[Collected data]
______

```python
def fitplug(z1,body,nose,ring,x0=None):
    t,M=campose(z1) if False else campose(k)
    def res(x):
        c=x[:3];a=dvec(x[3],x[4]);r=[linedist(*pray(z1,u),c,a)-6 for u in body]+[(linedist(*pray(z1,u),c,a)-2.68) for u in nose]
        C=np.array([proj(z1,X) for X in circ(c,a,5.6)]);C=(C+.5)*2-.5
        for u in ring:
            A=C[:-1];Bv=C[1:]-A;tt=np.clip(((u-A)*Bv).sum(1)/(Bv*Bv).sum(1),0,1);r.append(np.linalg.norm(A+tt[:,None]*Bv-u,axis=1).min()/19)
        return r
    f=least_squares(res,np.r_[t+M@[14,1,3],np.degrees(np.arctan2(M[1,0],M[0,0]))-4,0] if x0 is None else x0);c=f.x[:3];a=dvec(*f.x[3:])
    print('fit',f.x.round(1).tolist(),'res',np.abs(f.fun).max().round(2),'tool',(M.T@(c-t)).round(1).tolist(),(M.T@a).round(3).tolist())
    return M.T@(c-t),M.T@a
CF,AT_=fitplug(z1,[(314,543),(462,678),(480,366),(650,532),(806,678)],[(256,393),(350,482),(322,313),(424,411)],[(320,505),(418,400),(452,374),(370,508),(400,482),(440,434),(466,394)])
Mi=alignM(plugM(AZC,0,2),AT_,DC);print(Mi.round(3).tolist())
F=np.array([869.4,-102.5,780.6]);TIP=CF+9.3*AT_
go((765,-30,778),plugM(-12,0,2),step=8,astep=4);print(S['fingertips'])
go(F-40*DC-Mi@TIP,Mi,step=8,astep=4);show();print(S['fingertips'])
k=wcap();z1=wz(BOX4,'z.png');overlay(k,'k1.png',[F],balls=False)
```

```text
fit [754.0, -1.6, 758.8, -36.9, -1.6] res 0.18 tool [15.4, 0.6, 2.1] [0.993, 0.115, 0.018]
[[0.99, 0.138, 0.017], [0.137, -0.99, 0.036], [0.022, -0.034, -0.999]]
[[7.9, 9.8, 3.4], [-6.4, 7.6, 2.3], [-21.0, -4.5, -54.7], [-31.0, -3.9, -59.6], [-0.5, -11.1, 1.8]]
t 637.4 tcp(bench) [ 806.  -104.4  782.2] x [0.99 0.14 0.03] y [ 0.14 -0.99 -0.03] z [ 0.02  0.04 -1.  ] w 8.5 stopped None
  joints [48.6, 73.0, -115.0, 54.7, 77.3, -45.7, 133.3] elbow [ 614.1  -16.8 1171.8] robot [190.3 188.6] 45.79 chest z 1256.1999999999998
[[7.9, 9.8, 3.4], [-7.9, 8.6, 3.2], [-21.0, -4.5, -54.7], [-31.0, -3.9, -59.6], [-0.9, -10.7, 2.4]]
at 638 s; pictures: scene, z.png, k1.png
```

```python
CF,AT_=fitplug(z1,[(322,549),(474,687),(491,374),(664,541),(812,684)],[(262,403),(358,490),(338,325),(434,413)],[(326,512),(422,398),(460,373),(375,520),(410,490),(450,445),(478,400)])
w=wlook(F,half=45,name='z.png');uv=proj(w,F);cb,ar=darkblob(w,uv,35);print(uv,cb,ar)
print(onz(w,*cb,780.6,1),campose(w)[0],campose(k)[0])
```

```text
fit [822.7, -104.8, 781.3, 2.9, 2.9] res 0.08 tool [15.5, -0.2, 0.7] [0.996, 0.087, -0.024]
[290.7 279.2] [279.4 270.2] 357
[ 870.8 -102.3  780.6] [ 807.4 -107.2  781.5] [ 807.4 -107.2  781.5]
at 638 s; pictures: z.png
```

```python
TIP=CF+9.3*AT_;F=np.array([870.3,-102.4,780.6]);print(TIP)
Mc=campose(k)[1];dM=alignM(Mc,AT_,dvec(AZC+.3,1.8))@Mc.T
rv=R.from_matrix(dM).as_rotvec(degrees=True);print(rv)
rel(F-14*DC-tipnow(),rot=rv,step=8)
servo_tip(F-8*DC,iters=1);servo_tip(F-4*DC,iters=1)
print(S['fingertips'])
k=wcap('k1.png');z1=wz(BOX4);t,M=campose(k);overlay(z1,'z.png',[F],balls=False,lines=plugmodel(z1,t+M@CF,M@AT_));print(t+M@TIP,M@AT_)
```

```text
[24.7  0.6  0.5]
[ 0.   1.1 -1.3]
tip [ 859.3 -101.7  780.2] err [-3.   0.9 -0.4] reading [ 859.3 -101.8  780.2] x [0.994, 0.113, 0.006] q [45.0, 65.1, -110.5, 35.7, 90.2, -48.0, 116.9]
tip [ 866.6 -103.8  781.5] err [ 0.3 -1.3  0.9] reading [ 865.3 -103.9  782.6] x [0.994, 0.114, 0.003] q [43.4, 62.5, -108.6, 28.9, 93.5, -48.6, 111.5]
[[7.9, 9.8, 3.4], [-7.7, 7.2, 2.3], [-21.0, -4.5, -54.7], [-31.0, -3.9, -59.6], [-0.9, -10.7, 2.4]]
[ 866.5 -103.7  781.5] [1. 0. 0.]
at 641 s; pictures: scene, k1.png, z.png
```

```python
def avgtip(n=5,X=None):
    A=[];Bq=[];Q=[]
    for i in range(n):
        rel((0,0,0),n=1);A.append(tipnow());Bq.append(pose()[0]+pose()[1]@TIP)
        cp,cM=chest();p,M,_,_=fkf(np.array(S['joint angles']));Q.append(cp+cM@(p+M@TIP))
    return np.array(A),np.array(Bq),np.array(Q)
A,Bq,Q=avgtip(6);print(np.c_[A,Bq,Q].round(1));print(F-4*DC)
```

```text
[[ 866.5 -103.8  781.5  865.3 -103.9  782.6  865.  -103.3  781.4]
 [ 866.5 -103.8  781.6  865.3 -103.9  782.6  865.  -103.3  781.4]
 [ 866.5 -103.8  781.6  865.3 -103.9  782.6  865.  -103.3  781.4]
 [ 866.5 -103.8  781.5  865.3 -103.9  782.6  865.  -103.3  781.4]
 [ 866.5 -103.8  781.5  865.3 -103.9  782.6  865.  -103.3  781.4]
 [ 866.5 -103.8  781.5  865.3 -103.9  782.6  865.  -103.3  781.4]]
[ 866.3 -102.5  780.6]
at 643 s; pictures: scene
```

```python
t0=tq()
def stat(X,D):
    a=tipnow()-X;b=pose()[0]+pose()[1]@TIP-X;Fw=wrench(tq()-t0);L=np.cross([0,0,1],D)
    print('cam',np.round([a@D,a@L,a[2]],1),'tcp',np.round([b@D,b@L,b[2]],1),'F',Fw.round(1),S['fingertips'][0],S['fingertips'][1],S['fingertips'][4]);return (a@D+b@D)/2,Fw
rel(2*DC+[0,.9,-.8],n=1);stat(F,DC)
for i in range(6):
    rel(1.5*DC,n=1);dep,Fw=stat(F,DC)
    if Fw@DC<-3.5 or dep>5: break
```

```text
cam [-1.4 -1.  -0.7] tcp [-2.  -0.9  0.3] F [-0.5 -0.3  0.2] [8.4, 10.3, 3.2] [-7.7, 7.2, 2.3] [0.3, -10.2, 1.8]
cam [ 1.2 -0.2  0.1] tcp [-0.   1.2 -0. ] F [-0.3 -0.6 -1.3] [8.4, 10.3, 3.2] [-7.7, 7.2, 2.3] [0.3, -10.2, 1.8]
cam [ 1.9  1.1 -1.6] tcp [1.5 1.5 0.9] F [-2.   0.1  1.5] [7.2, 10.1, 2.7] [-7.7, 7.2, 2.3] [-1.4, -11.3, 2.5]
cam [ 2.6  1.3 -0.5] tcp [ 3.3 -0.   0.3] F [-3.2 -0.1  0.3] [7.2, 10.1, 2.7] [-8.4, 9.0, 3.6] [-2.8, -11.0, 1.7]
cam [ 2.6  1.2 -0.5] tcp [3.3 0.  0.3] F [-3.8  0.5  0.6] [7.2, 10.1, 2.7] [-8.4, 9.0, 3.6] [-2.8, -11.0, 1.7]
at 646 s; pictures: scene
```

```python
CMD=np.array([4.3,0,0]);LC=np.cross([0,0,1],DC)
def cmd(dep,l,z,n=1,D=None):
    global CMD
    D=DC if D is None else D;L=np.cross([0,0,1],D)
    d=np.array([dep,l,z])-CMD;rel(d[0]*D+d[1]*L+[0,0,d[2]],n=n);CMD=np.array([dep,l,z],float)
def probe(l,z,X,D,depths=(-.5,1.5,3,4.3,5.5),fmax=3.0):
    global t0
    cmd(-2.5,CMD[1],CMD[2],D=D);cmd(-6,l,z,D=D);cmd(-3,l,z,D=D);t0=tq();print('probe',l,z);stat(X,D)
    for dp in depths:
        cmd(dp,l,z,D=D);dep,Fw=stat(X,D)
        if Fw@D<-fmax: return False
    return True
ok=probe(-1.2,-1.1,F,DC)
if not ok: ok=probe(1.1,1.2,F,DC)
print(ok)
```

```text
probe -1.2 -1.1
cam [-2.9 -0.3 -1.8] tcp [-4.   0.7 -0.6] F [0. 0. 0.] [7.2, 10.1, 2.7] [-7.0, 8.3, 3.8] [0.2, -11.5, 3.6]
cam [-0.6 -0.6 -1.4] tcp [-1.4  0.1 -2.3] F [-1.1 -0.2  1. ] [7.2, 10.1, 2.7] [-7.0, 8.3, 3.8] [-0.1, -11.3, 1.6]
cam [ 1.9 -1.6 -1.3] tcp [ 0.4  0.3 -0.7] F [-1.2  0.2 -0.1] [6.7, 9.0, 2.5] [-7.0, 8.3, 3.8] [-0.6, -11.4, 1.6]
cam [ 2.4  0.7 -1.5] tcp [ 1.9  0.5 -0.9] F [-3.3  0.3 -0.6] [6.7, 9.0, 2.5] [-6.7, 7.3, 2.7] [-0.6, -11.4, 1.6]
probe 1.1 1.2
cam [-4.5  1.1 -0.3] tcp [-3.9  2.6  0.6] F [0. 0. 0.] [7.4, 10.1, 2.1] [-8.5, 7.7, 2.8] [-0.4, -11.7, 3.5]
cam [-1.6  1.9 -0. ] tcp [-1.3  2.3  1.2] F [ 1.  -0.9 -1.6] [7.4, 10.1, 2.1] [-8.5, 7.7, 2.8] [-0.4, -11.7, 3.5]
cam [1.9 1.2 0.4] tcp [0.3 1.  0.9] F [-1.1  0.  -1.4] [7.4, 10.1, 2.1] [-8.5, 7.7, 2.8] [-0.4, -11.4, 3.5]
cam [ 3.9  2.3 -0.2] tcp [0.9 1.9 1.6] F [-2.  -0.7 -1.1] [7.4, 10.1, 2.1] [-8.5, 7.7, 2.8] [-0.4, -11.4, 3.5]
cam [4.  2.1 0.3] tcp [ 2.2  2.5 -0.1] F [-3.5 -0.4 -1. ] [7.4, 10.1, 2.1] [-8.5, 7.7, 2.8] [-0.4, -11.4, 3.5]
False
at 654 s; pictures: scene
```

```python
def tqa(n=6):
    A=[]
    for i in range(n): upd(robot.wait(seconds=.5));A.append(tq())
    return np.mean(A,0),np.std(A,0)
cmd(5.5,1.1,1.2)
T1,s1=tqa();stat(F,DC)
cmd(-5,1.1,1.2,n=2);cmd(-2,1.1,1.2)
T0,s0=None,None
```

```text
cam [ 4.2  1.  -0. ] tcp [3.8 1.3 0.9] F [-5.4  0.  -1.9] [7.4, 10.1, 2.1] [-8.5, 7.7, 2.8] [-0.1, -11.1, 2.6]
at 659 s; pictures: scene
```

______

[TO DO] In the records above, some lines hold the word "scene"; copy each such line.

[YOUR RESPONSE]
at 638 s; pictures: scene, z.png, k1.png
at 641 s; pictures: scene, k1.png, z.png
at 643 s; pictures: scene
at 646 s; pictures: scene
at 654 s; pictures: scene
at 659 s; pictures: scene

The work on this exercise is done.